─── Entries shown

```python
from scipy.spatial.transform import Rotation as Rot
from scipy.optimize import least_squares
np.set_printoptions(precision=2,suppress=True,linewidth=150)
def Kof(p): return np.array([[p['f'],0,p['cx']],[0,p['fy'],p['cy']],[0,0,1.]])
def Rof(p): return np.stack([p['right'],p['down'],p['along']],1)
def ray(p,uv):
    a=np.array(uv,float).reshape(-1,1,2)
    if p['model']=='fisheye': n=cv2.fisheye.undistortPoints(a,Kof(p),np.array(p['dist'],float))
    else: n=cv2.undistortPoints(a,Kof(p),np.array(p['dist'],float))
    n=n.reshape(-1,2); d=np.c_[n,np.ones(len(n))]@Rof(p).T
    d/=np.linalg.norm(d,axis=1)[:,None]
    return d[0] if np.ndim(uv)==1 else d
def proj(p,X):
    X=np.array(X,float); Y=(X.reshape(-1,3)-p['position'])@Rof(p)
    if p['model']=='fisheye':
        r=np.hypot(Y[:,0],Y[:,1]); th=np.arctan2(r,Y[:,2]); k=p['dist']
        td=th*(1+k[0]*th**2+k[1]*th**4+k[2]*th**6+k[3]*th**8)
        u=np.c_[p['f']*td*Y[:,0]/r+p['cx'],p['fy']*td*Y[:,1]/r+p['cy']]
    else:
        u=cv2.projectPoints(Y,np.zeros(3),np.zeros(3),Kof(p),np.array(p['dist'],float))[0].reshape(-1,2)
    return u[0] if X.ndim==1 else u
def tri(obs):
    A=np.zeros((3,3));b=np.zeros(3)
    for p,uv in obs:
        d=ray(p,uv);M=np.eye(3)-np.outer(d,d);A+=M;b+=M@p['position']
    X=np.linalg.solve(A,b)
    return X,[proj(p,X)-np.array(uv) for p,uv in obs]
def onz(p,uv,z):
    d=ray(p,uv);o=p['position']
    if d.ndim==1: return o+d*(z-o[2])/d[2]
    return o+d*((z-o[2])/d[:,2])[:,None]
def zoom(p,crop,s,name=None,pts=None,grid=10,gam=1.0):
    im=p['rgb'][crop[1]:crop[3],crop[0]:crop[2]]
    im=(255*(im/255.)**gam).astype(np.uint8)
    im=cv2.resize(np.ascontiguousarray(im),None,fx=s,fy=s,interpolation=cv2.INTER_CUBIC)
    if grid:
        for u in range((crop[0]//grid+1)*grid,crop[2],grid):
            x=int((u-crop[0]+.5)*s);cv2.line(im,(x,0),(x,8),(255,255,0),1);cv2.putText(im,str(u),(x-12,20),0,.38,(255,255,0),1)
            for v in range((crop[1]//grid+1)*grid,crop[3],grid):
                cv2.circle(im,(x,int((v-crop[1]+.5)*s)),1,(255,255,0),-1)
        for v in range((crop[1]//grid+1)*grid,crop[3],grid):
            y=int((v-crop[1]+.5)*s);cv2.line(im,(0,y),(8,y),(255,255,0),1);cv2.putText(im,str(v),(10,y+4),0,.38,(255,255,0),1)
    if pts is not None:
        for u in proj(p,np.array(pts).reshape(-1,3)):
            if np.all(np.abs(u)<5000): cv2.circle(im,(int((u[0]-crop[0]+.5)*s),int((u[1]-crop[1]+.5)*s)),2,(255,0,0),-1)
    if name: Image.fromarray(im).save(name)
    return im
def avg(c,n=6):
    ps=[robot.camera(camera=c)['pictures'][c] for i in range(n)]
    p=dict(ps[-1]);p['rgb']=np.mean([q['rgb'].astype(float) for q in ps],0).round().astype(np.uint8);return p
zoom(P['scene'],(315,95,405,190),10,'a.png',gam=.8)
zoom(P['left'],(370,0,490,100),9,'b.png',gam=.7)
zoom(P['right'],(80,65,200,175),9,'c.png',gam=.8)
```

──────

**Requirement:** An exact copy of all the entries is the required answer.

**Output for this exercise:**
```python
from scipy.spatial.transform import Rotation as Rot
from scipy.optimize import least_squares
np.set_printoptions(precision=2,suppress=True,linewidth=150)
def Kof(p): return np.array([[p['f'],0,p['cx']],[0,p['fy'],p['cy']],[0,0,1.]])
def Rof(p): return np.stack([p['right'],p['down'],p['along']],1)
def ray(p,uv):
    a=np.array(uv,float).reshape(-1,1,2)
    if p['model']=='fisheye': n=cv2.fisheye.undistortPoints(a,Kof(p),np.array(p['dist'],float))
    else: n=cv2.undistortPoints(a,Kof(p),np.array(p['dist'],float))
    n=n.reshape(-1,2); d=np.c_[n,np.ones(len(n))]@Rof(p).T
    d/=np.linalg.norm(d,axis=1)[:,None]
    return d[0] if np.ndim(uv)==1 else d
def proj(p,X):
    X=np.array(X,float); Y=(X.reshape(-1,3)-p['position'])@Rof(p)
    if p['model']=='fisheye':
        r=np.hypot(Y[:,0],Y[:,1]); th=np.arctan2(r,Y[:,2]); k=p['dist']
        td=th*(1+k[0]*th**2+k[1]*th**4+k[2]*th**6+k[3]*th**8)
        u=np.c_[p['f']*td*Y[:,0]/r+p['cx'],p['fy']*td*Y[:,1]/r+p['cy']]
    else:
        u=cv2.projectPoints(Y,np.zeros(3),np.zeros(3),Kof(p),np.array(p['dist'],float))[0].reshape(-1,2)
    return u[0] if X.ndim==1 else u
def tri(obs):
    A=np.zeros((3,3));b=np.zeros(3)
    for p,uv in obs:
        d=ray(p,uv);M=np.eye(3)-np.outer(d,d);A+=M;b+=M@p['position']
    X=np.linalg.solve(A,b)
    return X,[proj(p,X)-np.array(uv) for p,uv in obs]
def onz(p,uv,z):
    d=ray(p,uv);o=p['position']
    if d.ndim==1: return o+d*(z-o[2])/d[2]
    return o+d*((z-o[2])/d[:,2])[:,None]
def zoom(p,crop,s,name=None,pts=None,grid=10,gam=1.0):
    im=p['rgb'][crop[1]:crop[3],crop[0]:crop[2]]
    im=(255*(im/255.)**gam).astype(np.uint8)
    im=cv2.resize(np.ascontiguousarray(im),None,fx=s,fy=s,interpolation=cv2.INTER_CUBIC)
    if grid:
        for u in range((crop[0]//grid+1)*grid,crop[2],grid):
            x=int((u-crop[0]+.5)*s);cv2.line(im,(x,0),(x,8),(255,255,0),1);cv2.putText(im,str(u),(x-12,20),0,.38,(255,255,0),1)
            for v in range((crop[1]//grid+1)*grid,crop[3],grid):
                cv2.circle(im,(x,int((v-crop[1]+.5)*s)),1,(255,255,0),-1)
        for v in range((crop[1]//grid+1)*grid,crop[3],grid):
            y=int((v-crop[1]+.5)*s);cv2.line(im,(0,y),(8,y),(255,255,0),1);cv2.putText(im,str(v),(10,y+4),0,.38,(255,255,0),1)
    if pts is not None:
        for u in proj(p,np.array(pts).reshape(-1,3)):
            if np.all(np.abs(u)<5000): cv2.circle(im,(int((u[0]-crop[0]+.5)*s),int((u[1]-crop[1]+.5)*s)),2,(255,0,0),-1)
    if name: Image.fromarray(im).save(name)
    return im
def avg(c,n=6):
    ps=[robot.camera(camera=c)['pictures'][c] for i in range(n)]
    p=dict(ps[-1]);p['rgb']=np.mean([q['rgb'].astype(float) for q in ps],0).round().astype(np.uint8);return p
zoom(P['scene'],(315,95,405,190),10,'a.png',gam=.8)
zoom(P['left'],(370,0,490,100),9,'b.png',gam=.7)
zoom(P['right'],(80,65,200,175),9,'c.png',gam=.8)
```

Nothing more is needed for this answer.